Wir sehen ein stierköpfiges Wesen mit Giftatem, vielleicht den Drachen der Legende selbst. Wir kennen Drachen heute als feuerspeiende, geflügelte Echsen (oder in domestizierter Form, als sog. Hausdrachen), aber vielleicht diente in der bäuerlich geprägten Gegend die größte vertraute Gefahr neben dem Feuer, der wütende Stier, als Vorlage.


Der Priester mit dem Kelch. Das Gegenstück zum Heiligen, den wir oben links würdigten.

Dies sei genug, die Neugierde zu wecken. Kommen Sie und deuten Sie fröhlich mit, wie wir es hier tun. Übrigens: Wer anderer Meinung ist, möge hier und jetzt widersprechen, oder für immer schweigen!

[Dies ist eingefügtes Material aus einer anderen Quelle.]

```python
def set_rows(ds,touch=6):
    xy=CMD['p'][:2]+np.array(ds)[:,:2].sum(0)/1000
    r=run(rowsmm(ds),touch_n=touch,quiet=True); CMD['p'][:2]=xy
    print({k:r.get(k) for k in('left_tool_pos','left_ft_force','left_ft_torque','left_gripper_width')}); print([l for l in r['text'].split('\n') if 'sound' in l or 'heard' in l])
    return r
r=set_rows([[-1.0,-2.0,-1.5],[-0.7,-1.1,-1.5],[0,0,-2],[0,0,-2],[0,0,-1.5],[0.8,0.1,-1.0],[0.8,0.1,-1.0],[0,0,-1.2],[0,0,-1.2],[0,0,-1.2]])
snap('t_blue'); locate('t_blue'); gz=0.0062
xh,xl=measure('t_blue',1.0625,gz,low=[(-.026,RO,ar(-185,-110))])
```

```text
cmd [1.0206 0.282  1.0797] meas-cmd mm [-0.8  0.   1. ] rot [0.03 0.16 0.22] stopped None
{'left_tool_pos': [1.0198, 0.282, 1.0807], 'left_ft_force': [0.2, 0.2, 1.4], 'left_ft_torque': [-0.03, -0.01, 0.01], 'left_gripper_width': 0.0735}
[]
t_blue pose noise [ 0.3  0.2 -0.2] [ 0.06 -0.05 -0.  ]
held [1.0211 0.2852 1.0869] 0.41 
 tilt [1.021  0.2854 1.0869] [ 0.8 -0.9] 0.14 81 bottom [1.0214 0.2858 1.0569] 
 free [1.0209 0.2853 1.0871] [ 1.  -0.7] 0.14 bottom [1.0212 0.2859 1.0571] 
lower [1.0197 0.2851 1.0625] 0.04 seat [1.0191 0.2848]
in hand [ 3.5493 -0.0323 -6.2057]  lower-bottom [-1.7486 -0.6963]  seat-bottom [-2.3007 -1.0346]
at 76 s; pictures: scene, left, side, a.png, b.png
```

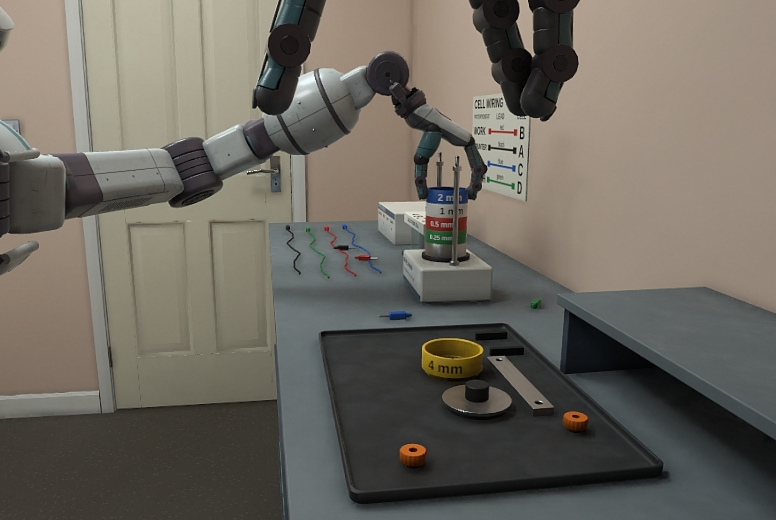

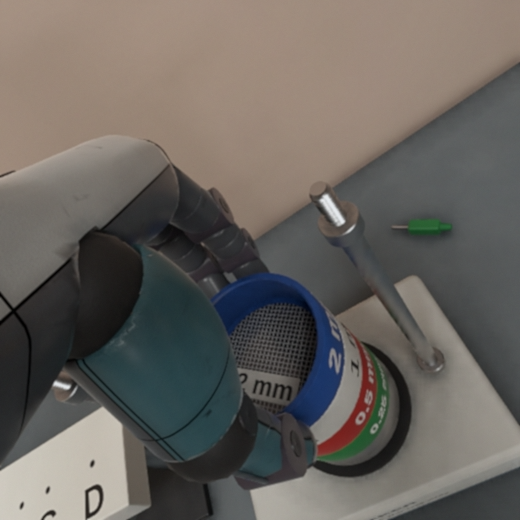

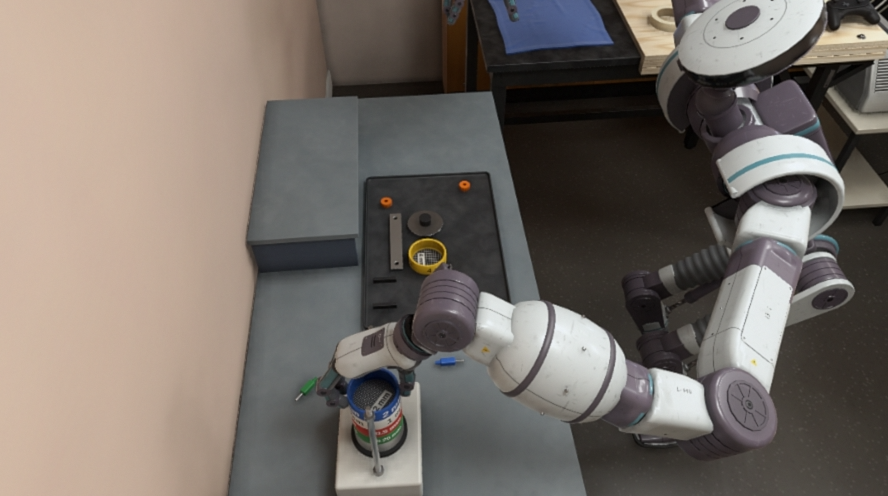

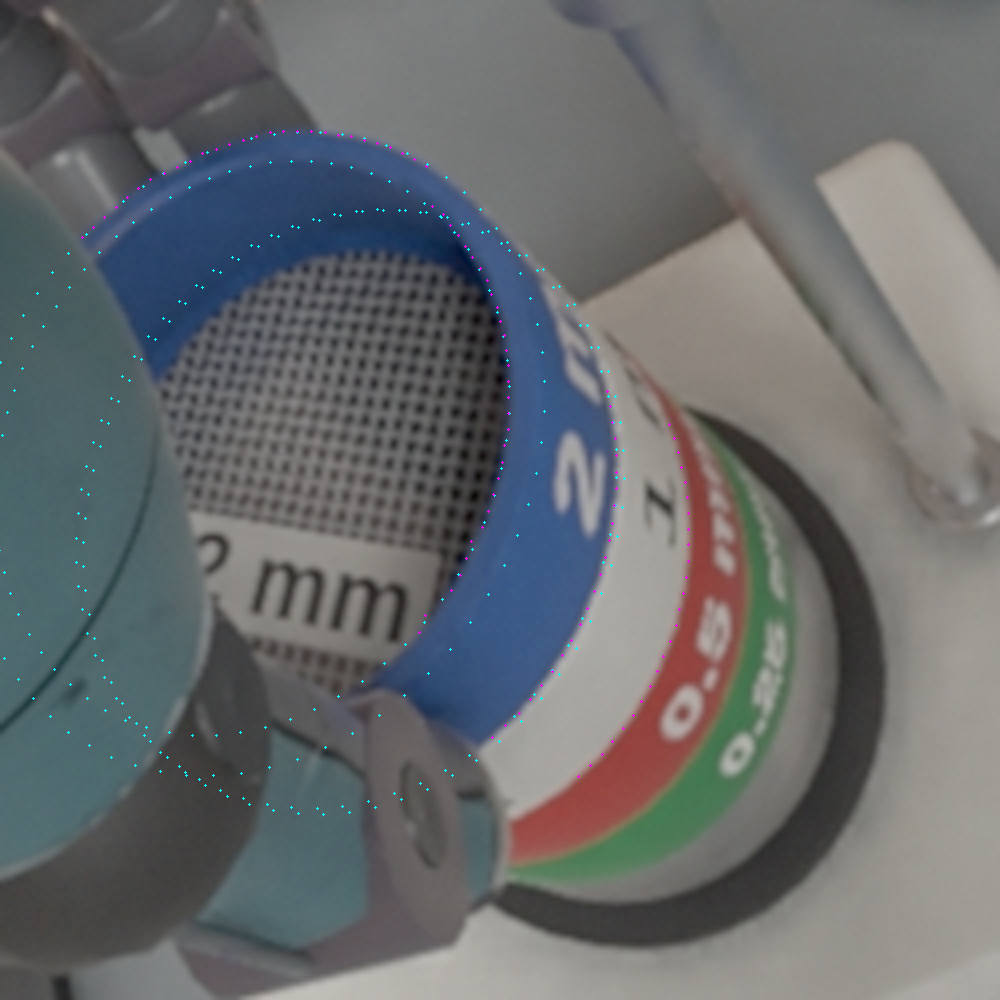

Georgius der Ritter war geboren von Cappadocischem Geschlecht; der kam einst in das Land Lybia, in die Stadt Silena. Nah bei der Stadt war ein See, so groß als ein Meer, darin wohnte ein giftiger Drache, der hatte schon oft das ganze Volk in die Flucht getrieben, wann es gewappnet wider ihn zog. Dann kam er bis unter die Mauern der Stadt und verpestete alles mit seinem Gifthauch. Also gaben ihm die Bürger täglich zwei Schafe, daß sie seinen Grimm stilleten; anders so kam er unter die Mauern der Stadt und verpestete die Luft mit seinem Gifthauch, daß viele daran starben. Als aber der Schafe wenig wurden und man ihrer nimmer genug mochte finden, kam man überein, daß man dem Wurm täglich opfern sollte einen Menschen und ein Schaf. Also warf man das Los, welchen Mann oder welches Weib man dem Drachen geben sollte; und niemand mochte dem entrinnen. Als nun schon fast alle Söhne und Töchter der Stadt geopfert waren, geschah es, daß das Los auf des Königs einzige Tochter fiel, daß man sie dem Drachen sollte geben. Da ward der König traurig und sprach "Nehmt mein Gold und Silber und die Hälfte meines Königreiches, aber laßt mir meine Tochter, daß sie nicht also jämmerlich sterbe". Das erzürnte das Volk und sie sprachen "König, du hast das Gebot selber gegeben: wir mußten alle unsre Kinder verlieren, und du willst deine Tochter behalten? So du an ihr das Gesetz nicht erfüllest, das du gegeben hast, verbrennen wir dich und dein Haus". Als der König ihren Ernst sah, hub er an sein um seine Tochter zu klagen "Weh mir, mein Kind, was soll ich mit dir tun, was soll ich sprechen? Ach, nimmer werde ich deine Hochzeit sehen", und zum Volk sprach er "Ich bitte Euch, laßt sie mir nur noch acht Tage, daß ich um sie klage". Das gewährten sie ihm. Aber am achten Tage kam das Volk zu Hauf und schrie mit Zorne "Warum verdirbst du dein Land um deiner Tochter willen? Denn wir müssen alle von dem Anhauch des Drachen sterben". Da sah der König, daß er seine Tochter nicht erretten mochte; und ließ ihr königliche Kleider anlegen, umarmte sie und sprach zu ihr mit Tränen "O weh liebe Tochter, ich gedachte königliche Kinder von deinem Schoße zu erziehen; nun wirst du von dem Drachen verschlungen.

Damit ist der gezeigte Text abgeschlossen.